ABSTRACT: Polycystic ovary syndrome (PCOS) is one of the most common disorders that occur in women at any age due to the endocrine hormone imbalance. The cause for this disorder is still not identified, but on recent research provided that disorder may be caused by some genetic variation. Predicting and understanding the effects of genetic variation that occurred in the gene are becoming more important for single nucleotide polymorphism to understand the molecular basis of genetic disease. From the literature survey, the candidate gene which is responsible for causing genetic PCOS was identified. In this work using computational methods, this candidate gene was analyzed completely to find out the genetic variation which in charge for altering the expression and the functional of the gene. On analyzing the gene, it was predicted that the protein which was translated from the gene played a key role for causing the major alteration in the gene. Using SNP analysis tool, further investigation were carried out to the disease causing protein and were predicted that the particular mutation occurred in the protein altered the function and structure of the gene. By using bioinformatics tool, an attempt was made to stop the mutation by replacing the original amino acid to the structure and sequence of the protein, which was suggested by the tools.

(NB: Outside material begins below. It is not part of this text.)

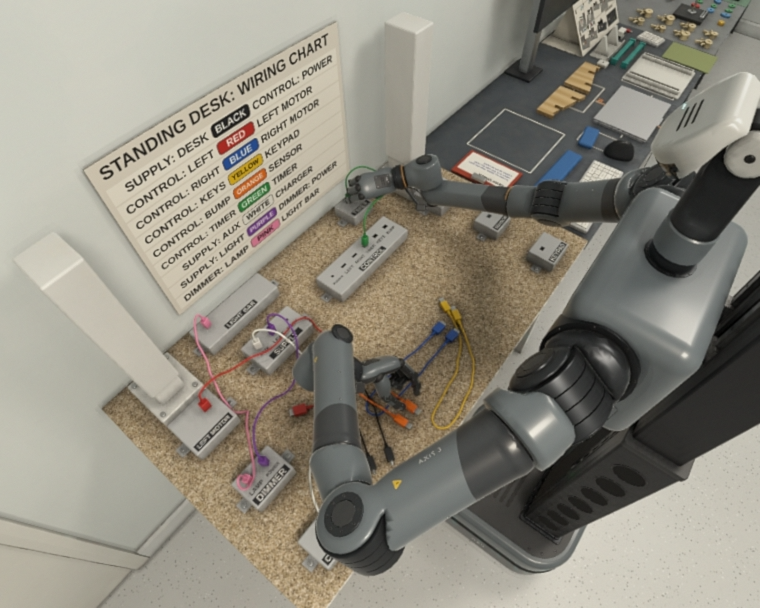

Some clinical studies can be carried out further to confirm that the protein which was responsible for gene alteration in PCOS will function normally after some necessary modification are made in the protein which was suggested by computational methods.
Keywords: |
Polycystic ovary syndrome (PCOS), Candidate gene, Protein, SNP, SNP analysis tool
INTRODUCTION: Polycystic ovary syndrome (PCOS) is a mysterious reproductive disorder that causes irregular menstrual periods 1. An average of 5 to 10 percent of women was found to have this disorder in their endocrine glands 2. PCOS women’s of overweight or obese would have higher risk of developing Type 2 diabetes 3 and infertility than the normal women 4.

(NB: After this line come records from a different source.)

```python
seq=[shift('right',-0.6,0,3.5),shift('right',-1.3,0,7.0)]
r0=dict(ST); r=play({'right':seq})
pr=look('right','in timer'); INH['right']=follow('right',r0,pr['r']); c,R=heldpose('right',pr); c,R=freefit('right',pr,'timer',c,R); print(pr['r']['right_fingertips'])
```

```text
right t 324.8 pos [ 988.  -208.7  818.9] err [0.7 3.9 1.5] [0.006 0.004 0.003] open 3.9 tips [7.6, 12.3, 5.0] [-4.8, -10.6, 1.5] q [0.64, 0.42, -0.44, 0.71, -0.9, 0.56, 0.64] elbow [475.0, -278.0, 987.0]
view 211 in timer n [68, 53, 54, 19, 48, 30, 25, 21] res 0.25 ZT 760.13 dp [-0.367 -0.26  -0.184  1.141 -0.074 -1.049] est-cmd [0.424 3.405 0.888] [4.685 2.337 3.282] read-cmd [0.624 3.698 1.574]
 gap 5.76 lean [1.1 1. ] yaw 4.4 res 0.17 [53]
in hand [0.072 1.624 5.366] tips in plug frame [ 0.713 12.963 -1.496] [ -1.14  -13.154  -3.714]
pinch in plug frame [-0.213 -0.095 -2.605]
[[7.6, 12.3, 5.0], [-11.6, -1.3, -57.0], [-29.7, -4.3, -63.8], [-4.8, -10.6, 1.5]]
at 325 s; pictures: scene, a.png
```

The mode of inheritance and role of genetic factors in PCOS syndrome have not been fully investigated until now 5. The genes responsible for altered expression in PCOS causes genetic abnormality which affects signal transduction ruling steroid genesis, steroid hormones action, gonadotropin action and regulation, insulin action and secretion, energy homeostasis, chronic inflammation and others 6, 7.

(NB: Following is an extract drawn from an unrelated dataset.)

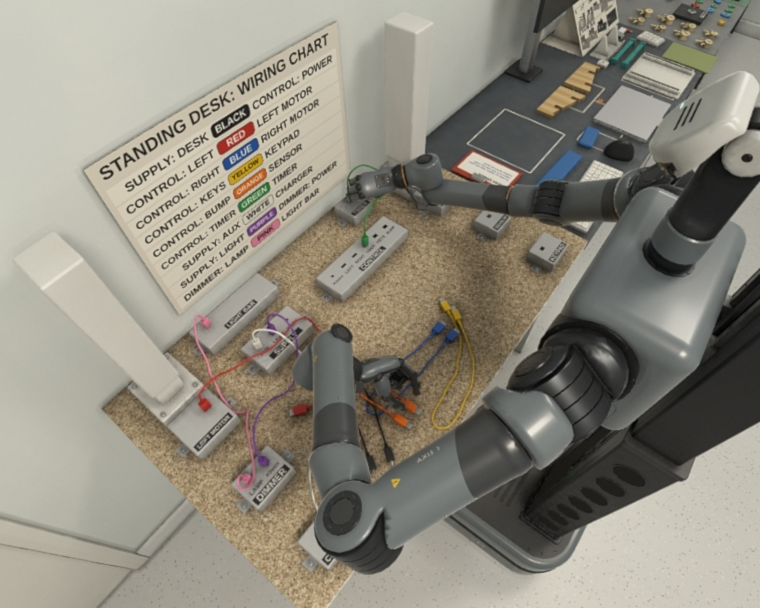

Several large research groups are actively searching for a genetic cause of this syndrome and noted out the increased level of insulin resistance in PCOS affected woman 8. A study was conducted to find out the main candidate gene which causes PCOS to women by collecting 50 candidate genes which are linkage and association with PCOS. That study resulted the cAMP-GEFII were identified as new candidate genes that may be involved in the genetic etiology of PCOS 9. The genes cAMP-GEFII, which is an intracellular signaling molecule that is activated by cAMP 10 and it was the direct target of cAMP in regulated exocytosis 11.
Later genetic causes of this syndrome were identified that if Single nucleotide polymorphisms i.e. mutation occurs in the candidate gene would resulted in PCOS 12, 13. Single nucleotide polymorphisms are single base (A, T, G, C) variations between genomes within a species 14. SNPs can also be used to track the inheritance of disease genes within families 15. When SNPs occur within a gene or in a regulatory region, it affects the stability and functions of the protein 16 due to deleterious amino acid changes occur in the protein sequences would play a very vital role in causing the disease by affecting the candidate gene’s functions 17. SNP analysis would help to identity the multiple genes associated with such complex diseases like cancer, diabetes, vascular disease and mental illness 18, 19. In this study, the candidate gene of PCOS was analysed using Bioinformatics and step were taken to stop the mutation occurred in the gene which result in normal gene function.
MATERIALS AND METHODS:
Sequence Analysis: The Gene ID, nucleotide sequences and protein sequences of Human cAMP-GEFII gene were retrieved using NCBI and SWISSPROT Database.
The physical and chemical properties of protein sequence can be analyzed using Protparam. The properties include the molecular weight, theoretical pI, amino acid composition, atomic composition, extinction coefficient, estimated half-life, instability index, aliphatic index and grand average of hydropathicity (GRAVY).
The domain and family of protein were identified using Pfam to understand the function of protein.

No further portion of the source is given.